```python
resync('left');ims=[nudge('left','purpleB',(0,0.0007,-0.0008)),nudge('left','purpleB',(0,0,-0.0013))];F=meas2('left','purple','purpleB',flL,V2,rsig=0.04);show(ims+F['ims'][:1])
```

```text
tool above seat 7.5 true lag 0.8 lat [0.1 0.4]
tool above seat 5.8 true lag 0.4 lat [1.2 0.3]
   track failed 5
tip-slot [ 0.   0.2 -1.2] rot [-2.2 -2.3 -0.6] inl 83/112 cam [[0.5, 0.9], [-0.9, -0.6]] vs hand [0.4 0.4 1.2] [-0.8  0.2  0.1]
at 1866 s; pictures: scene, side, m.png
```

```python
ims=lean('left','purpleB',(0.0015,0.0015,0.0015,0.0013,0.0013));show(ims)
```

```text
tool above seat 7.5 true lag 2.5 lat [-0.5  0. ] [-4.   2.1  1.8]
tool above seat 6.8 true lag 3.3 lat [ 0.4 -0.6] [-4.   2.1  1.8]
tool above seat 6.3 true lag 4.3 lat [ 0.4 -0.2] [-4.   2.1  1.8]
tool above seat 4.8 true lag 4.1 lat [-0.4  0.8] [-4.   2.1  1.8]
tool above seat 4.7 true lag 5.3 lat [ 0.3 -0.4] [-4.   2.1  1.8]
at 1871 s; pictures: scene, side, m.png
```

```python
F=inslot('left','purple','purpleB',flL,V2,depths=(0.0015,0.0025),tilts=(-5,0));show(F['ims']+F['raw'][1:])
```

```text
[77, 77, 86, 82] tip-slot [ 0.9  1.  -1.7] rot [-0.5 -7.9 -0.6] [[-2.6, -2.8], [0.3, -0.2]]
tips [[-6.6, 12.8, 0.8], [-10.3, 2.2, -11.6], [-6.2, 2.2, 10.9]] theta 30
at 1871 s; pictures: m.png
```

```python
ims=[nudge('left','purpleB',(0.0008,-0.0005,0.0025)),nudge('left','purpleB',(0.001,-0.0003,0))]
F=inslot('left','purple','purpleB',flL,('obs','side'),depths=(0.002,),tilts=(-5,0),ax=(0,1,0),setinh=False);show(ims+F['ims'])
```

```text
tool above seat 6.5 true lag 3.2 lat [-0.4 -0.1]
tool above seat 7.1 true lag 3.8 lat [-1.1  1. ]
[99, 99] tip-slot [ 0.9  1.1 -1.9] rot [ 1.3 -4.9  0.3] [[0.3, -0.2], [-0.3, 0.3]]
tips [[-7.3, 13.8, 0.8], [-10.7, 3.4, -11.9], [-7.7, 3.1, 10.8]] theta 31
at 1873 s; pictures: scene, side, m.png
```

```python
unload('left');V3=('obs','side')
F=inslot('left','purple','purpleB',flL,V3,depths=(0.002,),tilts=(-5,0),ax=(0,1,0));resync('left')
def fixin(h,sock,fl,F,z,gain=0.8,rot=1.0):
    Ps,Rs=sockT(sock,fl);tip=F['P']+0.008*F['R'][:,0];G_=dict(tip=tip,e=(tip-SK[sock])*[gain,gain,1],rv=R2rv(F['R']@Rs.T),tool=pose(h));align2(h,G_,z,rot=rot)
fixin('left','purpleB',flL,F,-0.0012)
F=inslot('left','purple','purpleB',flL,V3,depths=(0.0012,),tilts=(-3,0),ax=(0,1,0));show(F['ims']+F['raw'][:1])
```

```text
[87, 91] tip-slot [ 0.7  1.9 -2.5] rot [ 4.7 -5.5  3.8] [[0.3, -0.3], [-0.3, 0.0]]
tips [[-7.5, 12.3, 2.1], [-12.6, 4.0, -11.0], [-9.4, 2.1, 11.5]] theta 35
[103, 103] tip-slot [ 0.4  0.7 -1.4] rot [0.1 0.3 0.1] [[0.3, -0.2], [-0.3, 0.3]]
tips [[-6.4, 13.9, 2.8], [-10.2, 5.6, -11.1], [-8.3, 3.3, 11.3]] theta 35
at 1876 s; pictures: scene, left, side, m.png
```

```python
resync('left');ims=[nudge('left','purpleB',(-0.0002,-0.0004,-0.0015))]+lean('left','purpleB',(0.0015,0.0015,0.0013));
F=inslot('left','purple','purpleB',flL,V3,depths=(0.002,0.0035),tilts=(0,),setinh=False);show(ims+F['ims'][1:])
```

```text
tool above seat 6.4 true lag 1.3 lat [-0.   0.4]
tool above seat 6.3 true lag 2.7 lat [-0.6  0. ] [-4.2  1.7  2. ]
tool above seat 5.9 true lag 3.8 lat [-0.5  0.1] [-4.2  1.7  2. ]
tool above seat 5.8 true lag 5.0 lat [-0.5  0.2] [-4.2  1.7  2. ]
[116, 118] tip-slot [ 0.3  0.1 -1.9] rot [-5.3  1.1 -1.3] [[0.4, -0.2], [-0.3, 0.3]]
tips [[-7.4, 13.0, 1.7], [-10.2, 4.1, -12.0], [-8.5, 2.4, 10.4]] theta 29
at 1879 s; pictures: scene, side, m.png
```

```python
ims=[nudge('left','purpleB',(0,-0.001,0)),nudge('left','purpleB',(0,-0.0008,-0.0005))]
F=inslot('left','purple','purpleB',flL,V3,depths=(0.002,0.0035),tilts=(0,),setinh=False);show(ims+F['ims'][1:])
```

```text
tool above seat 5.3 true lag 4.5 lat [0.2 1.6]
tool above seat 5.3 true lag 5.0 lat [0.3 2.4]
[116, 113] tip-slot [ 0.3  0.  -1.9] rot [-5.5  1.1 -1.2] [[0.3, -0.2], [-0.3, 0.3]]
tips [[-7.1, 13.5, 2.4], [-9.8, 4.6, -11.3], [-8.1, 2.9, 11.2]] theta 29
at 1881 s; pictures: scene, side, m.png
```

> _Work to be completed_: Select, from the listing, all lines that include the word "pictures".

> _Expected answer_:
at 1866 s; pictures: scene, side, m.png
at 1871 s; pictures: scene, side, m.png
at 1871 s; pictures: m.png
at 1873 s; pictures: scene, side, m.png
at 1876 s; pictures: scene, left, side, m.png
at 1879 s; pictures: scene, side, m.png
at 1881 s; pictures: scene, side, m.png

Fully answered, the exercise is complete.